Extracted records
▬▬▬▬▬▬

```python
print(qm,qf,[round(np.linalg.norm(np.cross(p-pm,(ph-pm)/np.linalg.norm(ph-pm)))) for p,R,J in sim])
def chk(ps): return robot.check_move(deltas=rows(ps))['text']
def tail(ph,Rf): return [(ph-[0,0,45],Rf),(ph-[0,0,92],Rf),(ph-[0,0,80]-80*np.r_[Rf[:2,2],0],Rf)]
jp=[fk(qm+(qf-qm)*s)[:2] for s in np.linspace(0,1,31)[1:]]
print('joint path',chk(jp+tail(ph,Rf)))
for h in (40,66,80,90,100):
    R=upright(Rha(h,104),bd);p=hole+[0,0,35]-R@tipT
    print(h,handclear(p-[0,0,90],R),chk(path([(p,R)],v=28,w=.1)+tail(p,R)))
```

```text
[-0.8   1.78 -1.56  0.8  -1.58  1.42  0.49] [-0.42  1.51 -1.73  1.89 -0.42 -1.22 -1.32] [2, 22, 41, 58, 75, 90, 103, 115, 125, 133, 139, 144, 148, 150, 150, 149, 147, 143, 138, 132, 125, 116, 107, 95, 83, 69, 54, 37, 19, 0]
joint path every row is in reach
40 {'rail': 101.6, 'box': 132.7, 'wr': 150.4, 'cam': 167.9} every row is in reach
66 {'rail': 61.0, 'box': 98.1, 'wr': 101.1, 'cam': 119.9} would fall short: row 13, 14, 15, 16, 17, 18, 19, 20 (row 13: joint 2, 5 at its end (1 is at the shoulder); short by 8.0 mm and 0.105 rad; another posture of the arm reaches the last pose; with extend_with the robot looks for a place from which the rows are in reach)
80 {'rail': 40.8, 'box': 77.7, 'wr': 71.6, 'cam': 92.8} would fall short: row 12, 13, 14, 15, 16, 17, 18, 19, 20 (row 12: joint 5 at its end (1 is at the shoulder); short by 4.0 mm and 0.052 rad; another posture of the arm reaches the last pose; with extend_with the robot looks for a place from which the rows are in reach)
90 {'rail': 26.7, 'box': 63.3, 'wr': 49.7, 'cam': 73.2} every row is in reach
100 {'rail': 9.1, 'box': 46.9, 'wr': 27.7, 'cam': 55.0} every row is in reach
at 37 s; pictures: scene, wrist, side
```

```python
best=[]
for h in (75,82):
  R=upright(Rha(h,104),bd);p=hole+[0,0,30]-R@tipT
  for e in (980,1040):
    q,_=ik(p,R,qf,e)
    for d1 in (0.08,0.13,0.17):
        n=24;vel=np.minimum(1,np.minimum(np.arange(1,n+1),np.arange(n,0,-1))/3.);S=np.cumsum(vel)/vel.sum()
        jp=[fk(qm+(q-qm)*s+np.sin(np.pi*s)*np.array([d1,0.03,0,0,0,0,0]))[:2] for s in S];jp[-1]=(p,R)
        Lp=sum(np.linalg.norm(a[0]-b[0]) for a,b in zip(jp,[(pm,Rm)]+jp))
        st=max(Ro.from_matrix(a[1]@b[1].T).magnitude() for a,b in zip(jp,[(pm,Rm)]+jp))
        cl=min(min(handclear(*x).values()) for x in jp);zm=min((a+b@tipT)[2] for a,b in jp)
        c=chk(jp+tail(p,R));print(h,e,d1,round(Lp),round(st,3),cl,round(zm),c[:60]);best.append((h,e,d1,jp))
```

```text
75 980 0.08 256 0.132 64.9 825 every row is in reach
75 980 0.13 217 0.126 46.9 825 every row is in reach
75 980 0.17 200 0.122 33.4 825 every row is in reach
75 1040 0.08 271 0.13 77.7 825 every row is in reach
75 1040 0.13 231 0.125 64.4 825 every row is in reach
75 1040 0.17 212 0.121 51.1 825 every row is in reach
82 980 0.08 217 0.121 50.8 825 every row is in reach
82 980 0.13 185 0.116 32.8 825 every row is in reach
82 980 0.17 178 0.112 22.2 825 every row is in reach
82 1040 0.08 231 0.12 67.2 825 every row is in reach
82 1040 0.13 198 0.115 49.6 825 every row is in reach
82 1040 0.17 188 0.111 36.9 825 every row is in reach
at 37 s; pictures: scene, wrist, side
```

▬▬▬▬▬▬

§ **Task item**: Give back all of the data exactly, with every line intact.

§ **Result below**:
```python
print(qm,qf,[round(np.linalg.norm(np.cross(p-pm,(ph-pm)/np.linalg.norm(ph-pm)))) for p,R,J in sim])
def chk(ps): return robot.check_move(deltas=rows(ps))['text']
def tail(ph,Rf): return [(ph-[0,0,45],Rf),(ph-[0,0,92],Rf),(ph-[0,0,80]-80*np.r_[Rf[:2,2],0],Rf)]
jp=[fk(qm+(qf-qm)*s)[:2] for s in np.linspace(0,1,31)[1:]]
print('joint path',chk(jp+tail(ph,Rf)))
for h in (40,66,80,90,100):
    R=upright(Rha(h,104),bd);p=hole+[0,0,35]-R@tipT
    print(h,handclear(p-[0,0,90],R),chk(path([(p,R)],v=28,w=.1)+tail(p,R)))
```

```text
[-0.8   1.78 -1.56  0.8  -1.58  1.42  0.49] [-0.42  1.51 -1.73  1.89 -0.42 -1.22 -1.32] [2, 22, 41, 58, 75, 90, 103, 115, 125, 133, 139, 144, 148, 150, 150, 149, 147, 143, 138, 132, 125, 116, 107, 95, 83, 69, 54, 37, 19, 0]
joint path every row is in reach
40 {'rail': 101.6, 'box': 132.7, 'wr': 150.4, 'cam': 167.9} every row is in reach
66 {'rail': 61.0, 'box': 98.1, 'wr': 101.1, 'cam': 119.9} would fall short: row 13, 14, 15, 16, 17, 18, 19, 20 (row 13: joint 2, 5 at its end (1 is at the shoulder); short by 8.0 mm and 0.105 rad; another posture of the arm reaches the last pose; with extend_with the robot looks for a place from which the rows are in reach)
80 {'rail': 40.8, 'box': 77.7, 'wr': 71.6, 'cam': 92.8} would fall short: row 12, 13, 14, 15, 16, 17, 18, 19, 20 (row 12: joint 5 at its end (1 is at the shoulder); short by 4.0 mm and 0.052 rad; another posture of the arm reaches the last pose; with extend_with the robot looks for a place from which the rows are in reach)
90 {'rail': 26.7, 'box': 63.3, 'wr': 49.7, 'cam': 73.2} every row is in reach
100 {'rail': 9.1, 'box': 46.9, 'wr': 27.7, 'cam': 55.0} every row is in reach
at 37 s; pictures: scene, wrist, side
```

```python
best=[]
for h in (75,82):
  R=upright(Rha(h,104),bd);p=hole+[0,0,30]-R@tipT
  for e in (980,1040):
    q,_=ik(p,R,qf,e)
    for d1 in (0.08,0.13,0.17):
        n=24;vel=np.minimum(1,np.minimum(np.arange(1,n+1),np.arange(n,0,-1))/3.);S=np.cumsum(vel)/vel.sum()
        jp=[fk(qm+(q-qm)*s+np.sin(np.pi*s)*np.array([d1,0.03,0,0,0,0,0]))[:2] for s in S];jp[-1]=(p,R)
        Lp=sum(np.linalg.norm(a[0]-b[0]) for a,b in zip(jp,[(pm,Rm)]+jp))
        st=max(Ro.from_matrix(a[1]@b[1].T).magnitude() for a,b in zip(jp,[(pm,Rm)]+jp))
        cl=min(min(handclear(*x).values()) for x in jp);zm=min((a+b@tipT)[2] for a,b in jp)
        c=chk(jp+tail(p,R));print(h,e,d1,round(Lp),round(st,3),cl,round(zm),c[:60]);best.append((h,e,d1,jp))
```

```text
75 980 0.08 256 0.132 64.9 825 every row is in reach
75 980 0.13 217 0.126 46.9 825 every row is in reach
75 980 0.17 200 0.122 33.4 825 every row is in reach
75 1040 0.08 271 0.13 77.7 825 every row is in reach
75 1040 0.13 231 0.125 64.4 825 every row is in reach
75 1040 0.17 212 0.121 51.1 825 every row is in reach
82 980 0.08 217 0.121 50.8 825 every row is in reach
82 980 0.13 185 0.116 32.8 825 every row is in reach
82 980 0.17 178 0.112 22.2 825 every row is in reach
82 1040 0.08 231 0.12 67.2 825 every row is in reach
82 1040 0.13 198 0.115 49.6 825 every row is in reach
82 1040 0.17 188 0.111 36.9 825 every row is in reach
at 37 s; pictures: scene, wrist, side
```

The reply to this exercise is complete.